All the talk surrounding big data is getting old; it is time for companies to step up and show what they can actually do with it.

I have had meetings with various vendors recently – where we are talking about mobile and tablet computing in banking, big data, cloud and the such like – and I am fed up with it. I am not fed up with the vendors, but of this bandwagon of hype around words that are just meaningless jargon. Five or 10 years ago, they were meaningful, when no one knew what they meant, but now everyone throws these buzzwords into their presentations and I think: “Shut up and show me something useful.”

Big data, cloud, mobile, social... it's like watching the news. The first time you hear that about a major issue, you go: “That’s interesting.”  When that issue is aired over and over again, day in and day out, you eventually switch off and wait for something else that is interesting to come along. That is how many of us feel about vendors and their mobile, big data, cloud storage dialogue.

What we really want to hear is something new.

Tell me about the Internet of Things and wearable computing, and how that is going to change banking. That is a far more interesting dialogue. I am not hearing enough of that. That is future positioning.

Invest in tomorrow

This is why solutions providers need to talk about what the world will look like in three to five years and, if they are confident about their vision, bet the farm on it. After all, any vendor that poured their money into mobile, big data, cloud storage stuff five years ago should be making a mint today.

Five years ago, the mobile, big data, cloud storage conversation was interesting because it was new and unknown. But now? Yada, yada, yada, tell me something else. Tell me about how you have implemented a solution for a bank that allows them to pinpoint a customer, anywhere, anytime with a relevant offer.

Sure, that is a big data conversation but just don’t call it big data. Call it small data. It is small, in that you have taken that exabyte stream of data and converted it into this really small moment of truth where the customer gets an amazing experience that is totally personalised.

Now, you have taken the dull conversation and turned it into a story with benefit and a relevance. This is why you either talk about long-term vision or short-term illustration. The vision is the concept that is three to five years away from realisation.

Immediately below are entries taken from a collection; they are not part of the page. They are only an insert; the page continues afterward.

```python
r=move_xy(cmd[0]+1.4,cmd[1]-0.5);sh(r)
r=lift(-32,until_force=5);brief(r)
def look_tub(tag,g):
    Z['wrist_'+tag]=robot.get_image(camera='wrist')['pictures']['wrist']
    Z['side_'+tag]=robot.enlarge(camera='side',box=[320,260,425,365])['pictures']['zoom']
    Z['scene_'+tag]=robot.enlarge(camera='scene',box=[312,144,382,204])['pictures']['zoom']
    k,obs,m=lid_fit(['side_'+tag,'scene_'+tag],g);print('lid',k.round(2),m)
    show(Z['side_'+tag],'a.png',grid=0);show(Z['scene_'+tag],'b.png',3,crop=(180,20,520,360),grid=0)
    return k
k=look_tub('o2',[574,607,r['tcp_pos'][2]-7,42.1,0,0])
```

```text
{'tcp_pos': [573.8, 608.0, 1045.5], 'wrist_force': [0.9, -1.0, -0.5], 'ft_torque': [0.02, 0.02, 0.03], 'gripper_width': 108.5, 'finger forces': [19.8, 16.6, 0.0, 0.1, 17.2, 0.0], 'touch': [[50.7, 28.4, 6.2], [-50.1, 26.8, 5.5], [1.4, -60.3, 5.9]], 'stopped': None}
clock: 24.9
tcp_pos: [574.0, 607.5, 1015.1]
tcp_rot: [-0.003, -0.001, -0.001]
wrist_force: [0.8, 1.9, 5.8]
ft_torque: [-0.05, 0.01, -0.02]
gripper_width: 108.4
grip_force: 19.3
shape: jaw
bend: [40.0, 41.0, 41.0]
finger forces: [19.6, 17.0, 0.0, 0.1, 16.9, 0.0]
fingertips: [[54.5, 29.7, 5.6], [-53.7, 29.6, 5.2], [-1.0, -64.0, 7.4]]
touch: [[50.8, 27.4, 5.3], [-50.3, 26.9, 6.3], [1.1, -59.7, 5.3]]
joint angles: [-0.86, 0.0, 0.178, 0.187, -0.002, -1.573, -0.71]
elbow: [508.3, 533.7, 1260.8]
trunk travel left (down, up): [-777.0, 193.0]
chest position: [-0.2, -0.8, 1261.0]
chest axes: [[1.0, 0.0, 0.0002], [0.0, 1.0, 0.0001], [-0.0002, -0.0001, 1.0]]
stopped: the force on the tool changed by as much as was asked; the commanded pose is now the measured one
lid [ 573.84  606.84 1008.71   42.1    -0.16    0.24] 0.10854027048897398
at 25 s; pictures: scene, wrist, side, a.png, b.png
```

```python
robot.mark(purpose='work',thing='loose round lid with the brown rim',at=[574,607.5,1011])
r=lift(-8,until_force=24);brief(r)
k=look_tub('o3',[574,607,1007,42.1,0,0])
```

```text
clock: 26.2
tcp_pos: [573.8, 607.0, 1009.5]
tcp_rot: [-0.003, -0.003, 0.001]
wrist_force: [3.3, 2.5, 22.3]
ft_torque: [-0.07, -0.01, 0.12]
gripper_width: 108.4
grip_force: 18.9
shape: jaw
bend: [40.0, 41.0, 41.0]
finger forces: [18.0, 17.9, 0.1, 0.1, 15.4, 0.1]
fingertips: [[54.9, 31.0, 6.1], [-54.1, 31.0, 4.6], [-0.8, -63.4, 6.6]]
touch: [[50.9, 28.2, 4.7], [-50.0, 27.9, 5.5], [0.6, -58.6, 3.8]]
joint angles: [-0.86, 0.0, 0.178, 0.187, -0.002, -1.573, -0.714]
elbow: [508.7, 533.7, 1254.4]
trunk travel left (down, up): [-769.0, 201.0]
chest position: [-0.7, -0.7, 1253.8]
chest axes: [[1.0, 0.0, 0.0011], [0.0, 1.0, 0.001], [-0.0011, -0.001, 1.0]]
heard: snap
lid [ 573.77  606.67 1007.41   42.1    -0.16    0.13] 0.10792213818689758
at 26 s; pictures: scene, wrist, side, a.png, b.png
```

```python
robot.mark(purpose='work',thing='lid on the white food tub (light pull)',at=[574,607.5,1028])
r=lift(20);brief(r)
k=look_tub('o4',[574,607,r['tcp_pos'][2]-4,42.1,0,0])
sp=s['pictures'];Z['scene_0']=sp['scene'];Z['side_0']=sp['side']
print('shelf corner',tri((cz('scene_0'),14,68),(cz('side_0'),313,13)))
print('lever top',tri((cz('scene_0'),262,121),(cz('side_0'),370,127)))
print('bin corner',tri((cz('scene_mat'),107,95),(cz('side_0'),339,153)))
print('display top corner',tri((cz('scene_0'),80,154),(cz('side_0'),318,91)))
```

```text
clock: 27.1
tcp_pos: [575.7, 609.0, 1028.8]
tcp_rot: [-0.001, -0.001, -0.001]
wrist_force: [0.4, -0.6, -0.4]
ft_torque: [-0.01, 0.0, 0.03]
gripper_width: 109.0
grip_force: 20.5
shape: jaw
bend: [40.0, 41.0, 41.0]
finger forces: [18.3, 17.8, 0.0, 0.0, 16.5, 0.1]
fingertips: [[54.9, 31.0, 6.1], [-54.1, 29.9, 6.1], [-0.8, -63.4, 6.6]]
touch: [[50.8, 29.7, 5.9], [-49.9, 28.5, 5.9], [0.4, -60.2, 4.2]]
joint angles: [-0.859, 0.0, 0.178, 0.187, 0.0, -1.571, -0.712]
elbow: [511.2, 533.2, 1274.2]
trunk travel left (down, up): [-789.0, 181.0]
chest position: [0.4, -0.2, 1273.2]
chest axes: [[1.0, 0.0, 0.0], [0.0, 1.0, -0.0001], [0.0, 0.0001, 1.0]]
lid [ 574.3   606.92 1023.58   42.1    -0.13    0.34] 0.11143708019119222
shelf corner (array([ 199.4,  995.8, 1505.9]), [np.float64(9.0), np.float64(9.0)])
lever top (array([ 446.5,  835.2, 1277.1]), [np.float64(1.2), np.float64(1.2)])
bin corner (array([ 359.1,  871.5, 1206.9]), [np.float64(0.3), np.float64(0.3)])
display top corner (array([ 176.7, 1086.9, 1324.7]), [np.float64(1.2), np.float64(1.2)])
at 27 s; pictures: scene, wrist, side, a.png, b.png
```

The illustration is the here and now.

That is why I do not want to hear about mobile, social, big data and the cloud storage but about how banks are using the mobile network to identify where the end customer will be in the next 10 minutes and, by using a global positioning system combined with small data, making them an offer they cannot refuse.

Solutions providers just need to get detailed when things are here and now, and macro when they are yet to come.

Chris Skinner is an independent financial commentator and chairman of London-based The Financial Services Club.